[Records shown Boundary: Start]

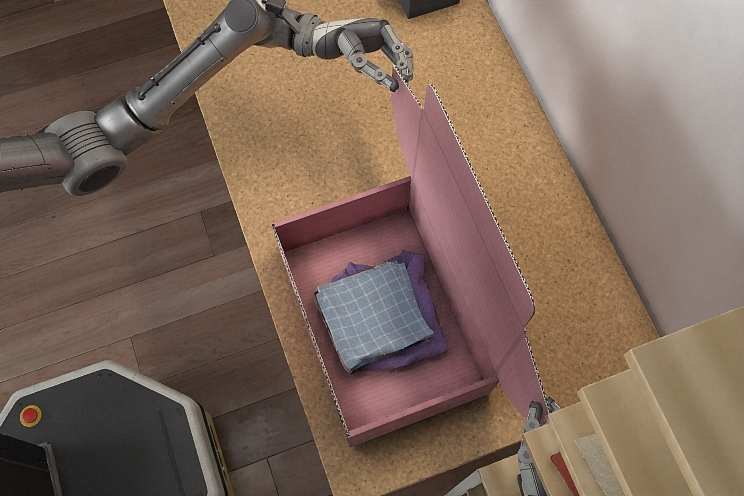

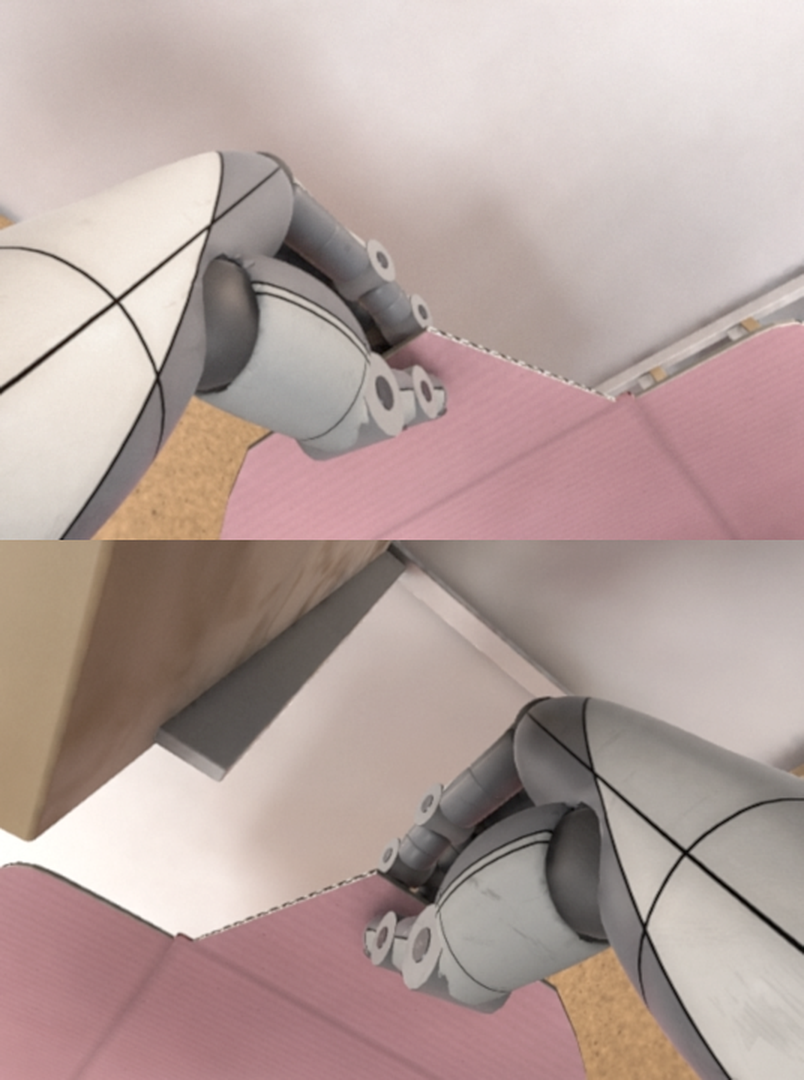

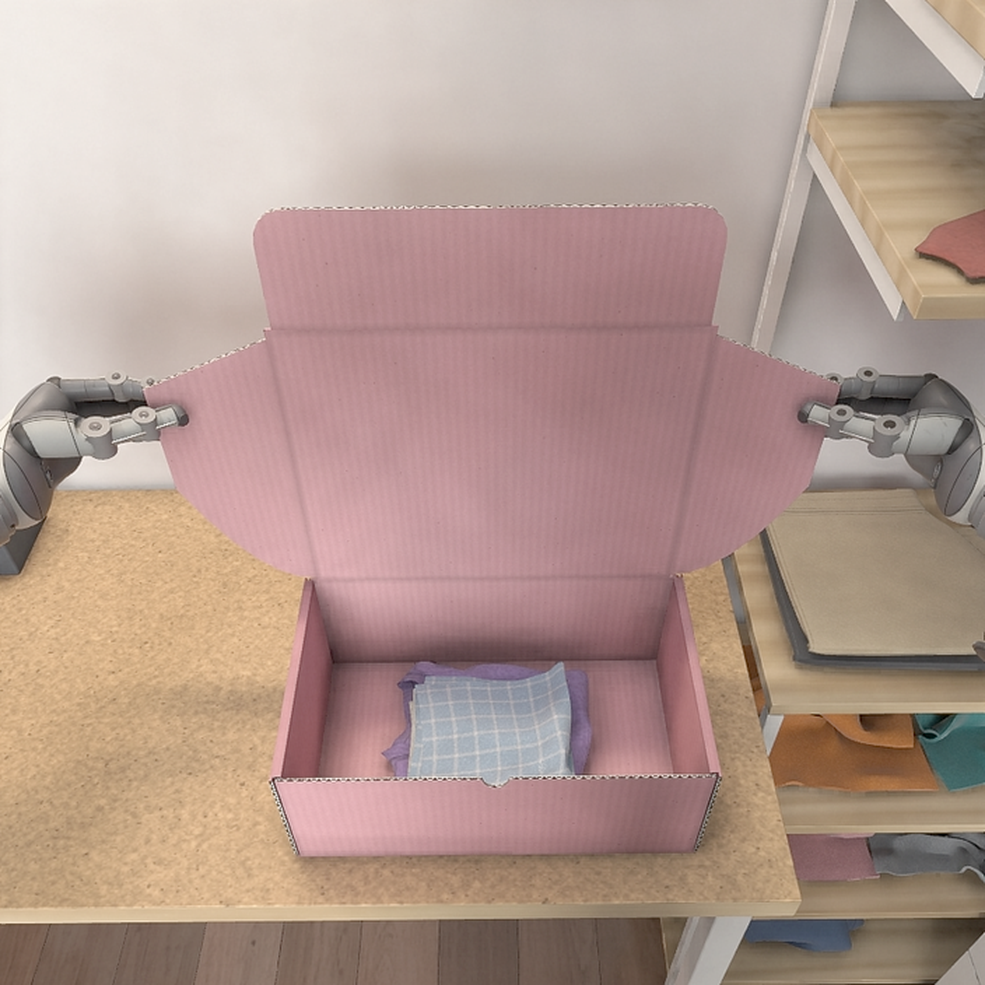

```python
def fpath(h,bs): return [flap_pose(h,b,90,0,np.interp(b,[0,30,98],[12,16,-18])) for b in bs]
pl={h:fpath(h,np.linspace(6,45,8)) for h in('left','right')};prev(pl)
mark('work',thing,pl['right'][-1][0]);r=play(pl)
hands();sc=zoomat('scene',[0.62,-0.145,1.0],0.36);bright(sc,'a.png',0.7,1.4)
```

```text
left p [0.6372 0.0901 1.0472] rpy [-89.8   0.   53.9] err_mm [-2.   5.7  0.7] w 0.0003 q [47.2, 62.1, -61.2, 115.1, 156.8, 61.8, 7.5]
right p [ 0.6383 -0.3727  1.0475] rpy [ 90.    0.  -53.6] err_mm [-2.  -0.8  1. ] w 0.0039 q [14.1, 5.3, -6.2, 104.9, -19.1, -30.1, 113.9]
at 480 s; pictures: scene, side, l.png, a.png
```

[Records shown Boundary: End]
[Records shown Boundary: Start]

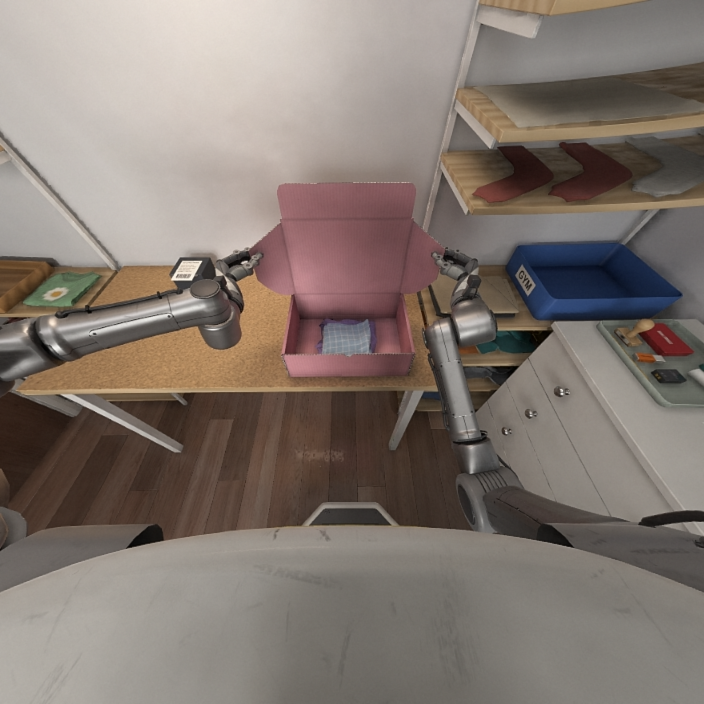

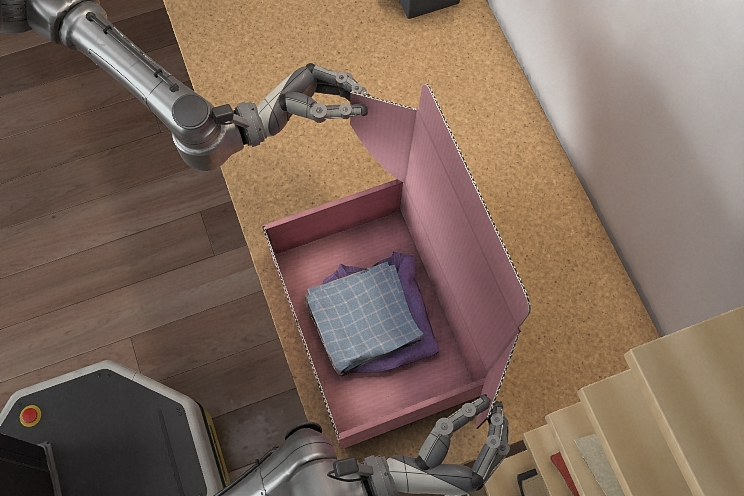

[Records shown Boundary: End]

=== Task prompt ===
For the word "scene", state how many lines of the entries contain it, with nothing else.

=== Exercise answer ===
2